Так я поняла, где тебя искать.
С матерью все в порядке, только она жалуется, что все время работает и ее пальцы теперь стали черного цвета. Они все трудятся в поте лица, чтобы восстановить утраченные в пожаре запасы туши. Отцу и дядюшкам пришлось заново отстроить лавку в Пекине. Они взяли в долг деньги и древесину у гробовщика Чана, которому теперь принадлежит большая часть нашего бизнеса. Она перешла к ним, когда я вышла замуж за Чан Фу Наня, четвертого сына, того самого, за которого должна была выйти ты.

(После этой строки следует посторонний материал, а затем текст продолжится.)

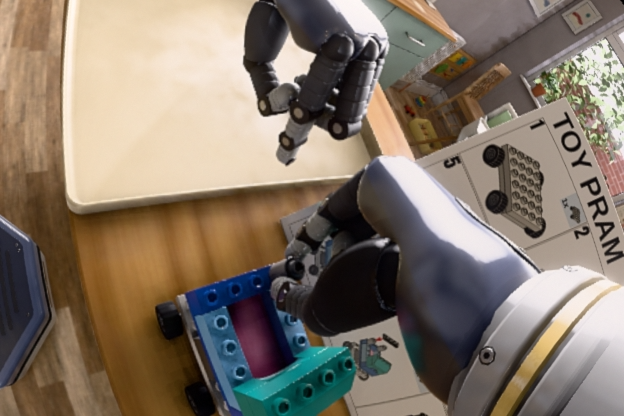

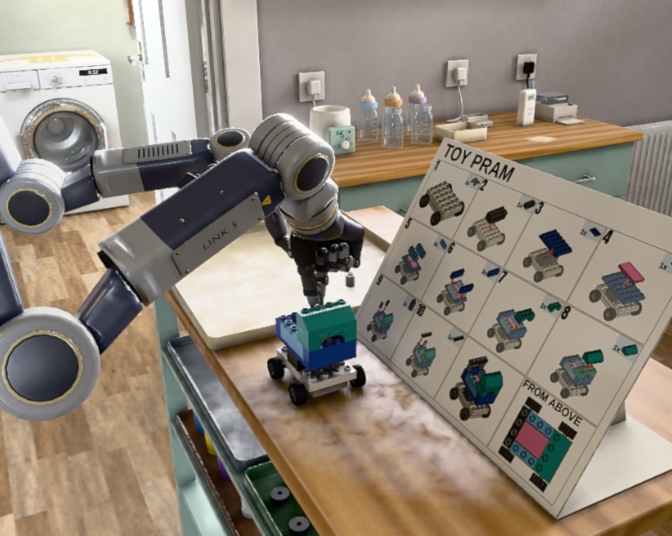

Мать сказала, что нам повезло, что эти люди захотели взять в свой дом хоть кого-нибудь из девочек нашей семьи. Вот только я не считаю, что мне повезло. Это тебе повезло, что ты не стала невесткой в этой семье. Каждый день, с каждым куском, который попадает ко мне в рот, мне напоминают о милости, которую нам оказывает семья Чан. Мы должны им за древесину, и этот долг растет с каждым днем. Клану Лю не отработать его и за сотню лет. Тушь теперь плохо продается, да и стоит она уже гораздо дешевле. Честно говоря, она стала худшего качества, потому что ингредиенты ее уже не те и нет Драгоценной Тетушки, чтобы покрыть палочки гравировкой. В качестве напоминания о долге нашей семьи меня полностью лишили карманных денег. Для того чтобы наклеить марку на это письмо, Мне пришлось выменять ее на мою заколку для волос.
Хочу еще сказать, что семья Чан оказалась вовсе не так состоятельна, как мы думали раньше, когда были детьми. Большая часть их состояния утекла из семьи из-за опиума. Одна из их невесток рассказала, что все началось с того времени, когда Фу Нань был ребенком и выбил плечо из сустава. Тогда его мать начала давать ему опиум. Позже мать умерла, избитая до смерти, хотя Чан заявил, что она случайно упала с крыши. После этого Чан взял вторую жену, которая раньше была подругой одного из боевиков, торговавшего опиумом и на вырученные деньги покупавшего гробы. У второй жены было пристрастие к опиуму. Только боевик предупредил Чана, что если тот хоть пальцем тронет свою жену, он собственноручно превратит его в евнуха. Чан понимает, что это вполне может случиться, потому что он встречал мужчин, лишившихся частей тела за то, что не выплатили опиумные долги.
В их доме невозможно находиться: там все время кричат и скандалят и постоянно ищут деньги на покупку новой порции опиума. Если бы Фу Нань мог продавать меня по частям, чтобы оплатить свое зелье, он бы уже давно это сделал. Он убежден, что я знаю, где можно найти драконьи кости, и, надеясь разбогатеть, требует, чтобы я ему об этом сказала. Но если бы я об этом действительно знала, то сама бы их продала, чтобы уйти от этой семьи. Я бы себя продала, вот только куда мне идти?